Thomas and Segur say that some families explore options for financial support that can make family life more enjoyable, emphasizing that "there is no shame in utilizing what support is out there." Healthcare Finance News echoes this sentiment, adding that there are many employer resources and programs to ease financial stress and improve productivity in the workplace in such situations.
When you live with your aging parents or assume a high amount of daily care for them, you experience a change in your family roles. Thomas and Segur describe this as a "shift in family structure and hierarchy related to [the] matriarch or patriarch no longer being in their role." When this occurs, "someone new [has] to take their place."
This shift can cause guilt and stress, as family members work to find a place in the new family dynamic, but it can also result in more open communication among family members. In her article "Caregiving From a Distance," Carol Heffernan describes how some families positively communicate their needs and responsibilities when managing caregiving. The caregivers speak with aging parents about where they believe they need support. Grandparents, parents and children get creative, brainstorming about how to utilize community resources such as church groups, social service organizations and community groups. In these cases, the family structure shifts to being less hierarchical and more cooperative.
Prioritizing parents' care can ease their pain and worry, but might impact your health. The Family Caregiver site summarizes some of the physical effects of caregiving for aging parents. The time and effort of keeping up with parents' care means you may visit your doctors less, resulting in undiagnosed problems or conditions getting worse. Caregiving for a parent with dementia can cause chronic stress and illness. Time pressure might result in caregivers and their children skipping exercise and eating more convenience foods, which contribute to poor fitness and weight gain. Everything from mild depression to severe and chronic depression can inflict caregivers, which can cause premature aging and shorten their life span. Families who share responsibilities and secure outside help experience less stress and have the time and resources to maintain their health and relationships with all members of the family.

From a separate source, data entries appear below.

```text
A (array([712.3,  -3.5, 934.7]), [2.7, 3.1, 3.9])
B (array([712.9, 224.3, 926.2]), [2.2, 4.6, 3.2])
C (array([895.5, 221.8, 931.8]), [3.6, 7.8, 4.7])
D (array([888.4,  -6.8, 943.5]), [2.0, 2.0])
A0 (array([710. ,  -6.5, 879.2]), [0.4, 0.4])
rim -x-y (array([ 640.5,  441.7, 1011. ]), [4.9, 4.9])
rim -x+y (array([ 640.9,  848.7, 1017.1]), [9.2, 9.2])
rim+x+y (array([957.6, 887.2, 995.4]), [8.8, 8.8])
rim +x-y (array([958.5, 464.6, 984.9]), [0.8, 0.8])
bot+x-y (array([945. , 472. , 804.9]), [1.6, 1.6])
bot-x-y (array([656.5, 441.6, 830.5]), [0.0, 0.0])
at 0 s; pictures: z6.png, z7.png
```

In her article "Caring for Elderly Parents: How to Feel Positive," Dr. Amy D’Aprix, life transition consultant, observes that our thoughts frame our emotional state. When you care for aging parents, you might feel as if you are in a rut. This in turn affects your family life, creating an environment of bitterness and resulting in more criticism and complaining. However, some families have the opposite experience by creating what she describes as a positive "wiring" in their brains to produce more potentially positive outcomes. These people reflect on what makes them feel good for caring for their aging parents. They consider what moments in their days make them smile. They revel in the moments with loved ones that increase their sense of self-worth and they end up creating closer bonds with both the older and younger generations.